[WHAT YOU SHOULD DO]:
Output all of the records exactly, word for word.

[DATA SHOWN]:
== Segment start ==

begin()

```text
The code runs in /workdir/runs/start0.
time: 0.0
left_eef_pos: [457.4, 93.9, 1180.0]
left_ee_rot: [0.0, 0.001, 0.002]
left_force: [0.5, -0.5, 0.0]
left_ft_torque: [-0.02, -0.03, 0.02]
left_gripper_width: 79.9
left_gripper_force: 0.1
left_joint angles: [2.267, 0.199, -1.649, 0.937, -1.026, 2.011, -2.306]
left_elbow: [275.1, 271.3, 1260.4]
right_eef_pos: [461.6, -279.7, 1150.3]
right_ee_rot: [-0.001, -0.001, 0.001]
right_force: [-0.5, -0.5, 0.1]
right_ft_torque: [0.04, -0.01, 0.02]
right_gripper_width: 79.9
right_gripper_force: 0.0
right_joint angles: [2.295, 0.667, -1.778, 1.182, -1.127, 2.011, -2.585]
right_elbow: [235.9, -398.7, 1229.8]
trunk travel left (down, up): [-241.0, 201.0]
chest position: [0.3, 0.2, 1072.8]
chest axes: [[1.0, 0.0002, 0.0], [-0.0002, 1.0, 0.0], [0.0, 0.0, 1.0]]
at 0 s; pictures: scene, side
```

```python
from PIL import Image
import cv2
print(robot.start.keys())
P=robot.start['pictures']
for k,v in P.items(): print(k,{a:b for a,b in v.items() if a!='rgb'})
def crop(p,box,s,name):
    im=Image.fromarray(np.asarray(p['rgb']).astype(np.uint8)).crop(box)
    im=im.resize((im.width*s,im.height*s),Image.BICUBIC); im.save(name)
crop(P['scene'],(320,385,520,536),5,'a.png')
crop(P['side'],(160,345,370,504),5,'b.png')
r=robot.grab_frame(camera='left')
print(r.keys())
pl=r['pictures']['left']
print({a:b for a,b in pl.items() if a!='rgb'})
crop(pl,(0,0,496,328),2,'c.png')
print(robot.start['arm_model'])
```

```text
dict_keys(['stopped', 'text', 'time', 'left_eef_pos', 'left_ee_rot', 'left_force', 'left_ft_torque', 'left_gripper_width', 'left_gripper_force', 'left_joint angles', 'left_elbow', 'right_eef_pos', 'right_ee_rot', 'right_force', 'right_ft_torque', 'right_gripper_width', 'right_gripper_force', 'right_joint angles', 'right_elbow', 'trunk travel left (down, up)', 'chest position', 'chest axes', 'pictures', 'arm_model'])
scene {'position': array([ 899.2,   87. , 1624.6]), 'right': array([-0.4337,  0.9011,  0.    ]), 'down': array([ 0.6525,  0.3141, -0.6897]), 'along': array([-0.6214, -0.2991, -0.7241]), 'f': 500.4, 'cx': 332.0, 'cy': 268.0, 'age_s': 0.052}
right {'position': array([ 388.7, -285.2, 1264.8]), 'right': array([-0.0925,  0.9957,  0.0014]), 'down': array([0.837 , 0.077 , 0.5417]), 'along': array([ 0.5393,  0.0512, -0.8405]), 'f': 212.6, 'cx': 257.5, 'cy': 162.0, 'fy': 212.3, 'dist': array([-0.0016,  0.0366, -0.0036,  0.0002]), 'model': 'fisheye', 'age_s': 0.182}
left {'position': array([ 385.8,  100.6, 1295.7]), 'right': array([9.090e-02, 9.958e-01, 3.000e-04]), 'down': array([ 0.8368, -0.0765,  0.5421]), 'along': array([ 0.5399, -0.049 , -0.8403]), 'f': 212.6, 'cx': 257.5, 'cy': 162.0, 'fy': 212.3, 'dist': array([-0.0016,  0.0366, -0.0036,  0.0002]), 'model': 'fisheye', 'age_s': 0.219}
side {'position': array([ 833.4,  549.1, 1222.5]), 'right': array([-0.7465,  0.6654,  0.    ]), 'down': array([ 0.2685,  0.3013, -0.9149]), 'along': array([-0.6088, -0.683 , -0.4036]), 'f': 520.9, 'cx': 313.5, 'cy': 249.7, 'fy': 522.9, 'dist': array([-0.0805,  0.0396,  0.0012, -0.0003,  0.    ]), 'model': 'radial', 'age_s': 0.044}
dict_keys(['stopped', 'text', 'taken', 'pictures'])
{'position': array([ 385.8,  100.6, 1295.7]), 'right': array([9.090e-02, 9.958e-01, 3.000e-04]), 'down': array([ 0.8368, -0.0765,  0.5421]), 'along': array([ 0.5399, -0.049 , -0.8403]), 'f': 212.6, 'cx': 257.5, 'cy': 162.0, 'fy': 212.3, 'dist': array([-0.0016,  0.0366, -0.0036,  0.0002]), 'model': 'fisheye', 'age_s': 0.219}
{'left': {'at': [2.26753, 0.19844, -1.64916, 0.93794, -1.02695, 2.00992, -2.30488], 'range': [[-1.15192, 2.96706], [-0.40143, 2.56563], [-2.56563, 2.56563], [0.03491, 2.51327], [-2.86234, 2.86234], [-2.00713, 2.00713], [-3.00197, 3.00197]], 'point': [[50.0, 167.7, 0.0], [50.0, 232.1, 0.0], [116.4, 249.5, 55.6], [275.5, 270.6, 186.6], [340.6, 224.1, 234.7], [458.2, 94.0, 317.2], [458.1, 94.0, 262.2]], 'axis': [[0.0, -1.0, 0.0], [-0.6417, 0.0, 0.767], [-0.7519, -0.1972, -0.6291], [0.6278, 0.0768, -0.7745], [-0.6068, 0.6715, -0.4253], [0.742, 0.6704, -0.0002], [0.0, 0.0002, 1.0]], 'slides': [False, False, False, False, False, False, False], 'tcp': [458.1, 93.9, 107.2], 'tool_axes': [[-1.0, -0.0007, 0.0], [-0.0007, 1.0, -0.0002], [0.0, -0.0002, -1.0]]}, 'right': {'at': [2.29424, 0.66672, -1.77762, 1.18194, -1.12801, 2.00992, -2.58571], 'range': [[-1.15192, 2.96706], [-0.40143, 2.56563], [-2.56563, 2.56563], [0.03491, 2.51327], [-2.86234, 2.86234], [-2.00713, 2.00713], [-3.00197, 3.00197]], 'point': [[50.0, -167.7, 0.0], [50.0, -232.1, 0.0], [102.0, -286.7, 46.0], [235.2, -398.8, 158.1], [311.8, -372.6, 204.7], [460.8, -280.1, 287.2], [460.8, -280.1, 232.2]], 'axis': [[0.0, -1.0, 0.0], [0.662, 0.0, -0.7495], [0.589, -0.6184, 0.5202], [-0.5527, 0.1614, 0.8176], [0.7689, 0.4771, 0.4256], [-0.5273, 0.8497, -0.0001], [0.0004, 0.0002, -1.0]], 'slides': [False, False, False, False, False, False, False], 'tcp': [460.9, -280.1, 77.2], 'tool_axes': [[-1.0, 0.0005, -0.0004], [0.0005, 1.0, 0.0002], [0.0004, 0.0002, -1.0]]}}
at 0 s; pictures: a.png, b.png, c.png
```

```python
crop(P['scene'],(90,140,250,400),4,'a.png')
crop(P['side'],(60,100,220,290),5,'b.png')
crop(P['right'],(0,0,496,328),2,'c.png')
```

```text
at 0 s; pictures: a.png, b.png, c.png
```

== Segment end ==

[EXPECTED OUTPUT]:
begin()

```text
The code runs in /workdir/runs/start0.
time: 0.0
left_eef_pos: [457.4, 93.9, 1180.0]
left_ee_rot: [0.0, 0.001, 0.002]
left_force: [0.5, -0.5, 0.0]
left_ft_torque: [-0.02, -0.03, 0.02]
left_gripper_width: 79.9
left_gripper_force: 0.1
left_joint angles: [2.267, 0.199, -1.649, 0.937, -1.026, 2.011, -2.306]
left_elbow: [275.1, 271.3, 1260.4]
right_eef_pos: [461.6, -279.7, 1150.3]
right_ee_rot: [-0.001, -0.001, 0.001]
right_force: [-0.5, -0.5, 0.1]
right_ft_torque: [0.04, -0.01, 0.02]
right_gripper_width: 79.9
right_gripper_force: 0.0
right_joint angles: [2.295, 0.667, -1.778, 1.182, -1.127, 2.011, -2.585]
right_elbow: [235.9, -398.7, 1229.8]
trunk travel left (down, up): [-241.0, 201.0]
chest position: [0.3, 0.2, 1072.8]
chest axes: [[1.0, 0.0002, 0.0], [-0.0002, 1.0, 0.0], [0.0, 0.0, 1.0]]
at 0 s; pictures: scene, side
```

```python
from PIL import Image
import cv2
print(robot.start.keys())
P=robot.start['pictures']
for k,v in P.items(): print(k,{a:b for a,b in v.items() if a!='rgb'})
def crop(p,box,s,name):
    im=Image.fromarray(np.asarray(p['rgb']).astype(np.uint8)).crop(box)
    im=im.resize((im.width*s,im.height*s),Image.BICUBIC); im.save(name)
crop(P['scene'],(320,385,520,536),5,'a.png')
crop(P['side'],(160,345,370,504),5,'b.png')
r=robot.grab_frame(camera='left')
print(r.keys())
pl=r['pictures']['left']
print({a:b for a,b in pl.items() if a!='rgb'})
crop(pl,(0,0,496,328),2,'c.png')
print(robot.start['arm_model'])
```

```text
dict_keys(['stopped', 'text', 'time', 'left_eef_pos', 'left_ee_rot', 'left_force', 'left_ft_torque', 'left_gripper_width', 'left_gripper_force', 'left_joint angles', 'left_elbow', 'right_eef_pos', 'right_ee_rot', 'right_force', 'right_ft_torque', 'right_gripper_width', 'right_gripper_force', 'right_joint angles', 'right_elbow', 'trunk travel left (down, up)', 'chest position', 'chest axes', 'pictures', 'arm_model'])
scene {'position': array([ 899.2,   87. , 1624.6]), 'right': array([-0.4337,  0.9011,  0.    ]), 'down': array([ 0.6525,  0.3141, -0.6897]), 'along': array([-0.6214, -0.2991, -0.7241]), 'f': 500.4, 'cx': 332.0, 'cy': 268.0, 'age_s': 0.052}
right {'position': array([ 388.7, -285.2, 1264.8]), 'right': array([-0.0925,  0.9957,  0.0014]), 'down': array([0.837 , 0.077 , 0.5417]), 'along': array([ 0.5393,  0.0512, -0.8405]), 'f': 212.6, 'cx': 257.5, 'cy': 162.0, 'fy': 212.3, 'dist': array([-0.0016,  0.0366, -0.0036,  0.0002]), 'model': 'fisheye', 'age_s': 0.182}
left {'position': array([ 385.8,  100.6, 1295.7]), 'right': array([9.090e-02, 9.958e-01, 3.000e-04]), 'down': array([ 0.8368, -0.0765,  0.5421]), 'along': array([ 0.5399, -0.049 , -0.8403]), 'f': 212.6, 'cx': 257.5, 'cy': 162.0, 'fy': 212.3, 'dist': array([-0.0016,  0.0366, -0.0036,  0.0002]), 'model': 'fisheye', 'age_s': 0.219}
side {'position': array([ 833.4,  549.1, 1222.5]), 'right': array([-0.7465,  0.6654,  0.    ]), 'down': array([ 0.2685,  0.3013, -0.9149]), 'along': array([-0.6088, -0.683 , -0.4036]), 'f': 520.9, 'cx': 313.5, 'cy': 249.7, 'fy': 522.9, 'dist': array([-0.0805,  0.0396,  0.0012, -0.0003,  0.    ]), 'model': 'radial', 'age_s': 0.044}
dict_keys(['stopped', 'text', 'taken', 'pictures'])
{'position': array([ 385.8,  100.6, 1295.7]), 'right': array([9.090e-02, 9.958e-01, 3.000e-04]), 'down': array([ 0.8368, -0.0765,  0.5421]), 'along': array([ 0.5399, -0.049 , -0.8403]), 'f': 212.6, 'cx': 257.5, 'cy': 162.0, 'fy': 212.3, 'dist': array([-0.0016,  0.0366, -0.0036,  0.0002]), 'model': 'fisheye', 'age_s': 0.219}
{'left': {'at': [2.26753, 0.19844, -1.64916, 0.93794, -1.02695, 2.00992, -2.30488], 'range': [[-1.15192, 2.96706], [-0.40143, 2.56563], [-2.56563, 2.56563], [0.03491, 2.51327], [-2.86234, 2.86234], [-2.00713, 2.00713], [-3.00197, 3.00197]], 'point': [[50.0, 167.7, 0.0], [50.0, 232.1, 0.0], [116.4, 249.5, 55.6], [275.5, 270.6, 186.6], [340.6, 224.1, 234.7], [458.2, 94.0, 317.2], [458.1, 94.0, 262.2]], 'axis': [[0.0, -1.0, 0.0], [-0.6417, 0.0, 0.767], [-0.7519, -0.1972, -0.6291], [0.6278, 0.0768, -0.7745], [-0.6068, 0.6715, -0.4253], [0.742, 0.6704, -0.0002], [0.0, 0.0002, 1.0]], 'slides': [False, False, False, False, False, False, False], 'tcp': [458.1, 93.9, 107.2], 'tool_axes': [[-1.0, -0.0007, 0.0], [-0.0007, 1.0, -0.0002], [0.0, -0.0002, -1.0]]}, 'right': {'at': [2.29424, 0.66672, -1.77762, 1.18194, -1.12801, 2.00992, -2.58571], 'range': [[-1.15192, 2.96706], [-0.40143, 2.56563], [-2.56563, 2.56563], [0.03491, 2.51327], [-2.86234, 2.86234], [-2.00713, 2.00713], [-3.00197, 3.00197]], 'point': [[50.0, -167.7, 0.0], [50.0, -232.1, 0.0], [102.0, -286.7, 46.0], [235.2, -398.8, 158.1], [311.8, -372.6, 204.7], [460.8, -280.1, 287.2], [460.8, -280.1, 232.2]], 'axis': [[0.0, -1.0, 0.0], [0.662, 0.0, -0.7495], [0.589, -0.6184, 0.5202], [-0.5527, 0.1614, 0.8176], [0.7689, 0.4771, 0.4256], [-0.5273, 0.8497, -0.0001], [0.0004, 0.0002, -1.0]], 'slides': [False, False, False, False, False, False, False], 'tcp': [460.9, -280.1, 77.2], 'tool_axes': [[-1.0, 0.0005, -0.0004], [0.0005, 1.0, 0.0002], [0.0004, 0.0002, -1.0]]}}
at 0 s; pictures: a.png, b.png, c.png
```

```python
crop(P['scene'],(90,140,250,400),4,'a.png')
crop(P['side'],(60,100,220,290),5,'b.png')
crop(P['right'],(0,0,496,328),2,'c.png')
```

```text
at 0 s; pictures: a.png, b.png, c.png
```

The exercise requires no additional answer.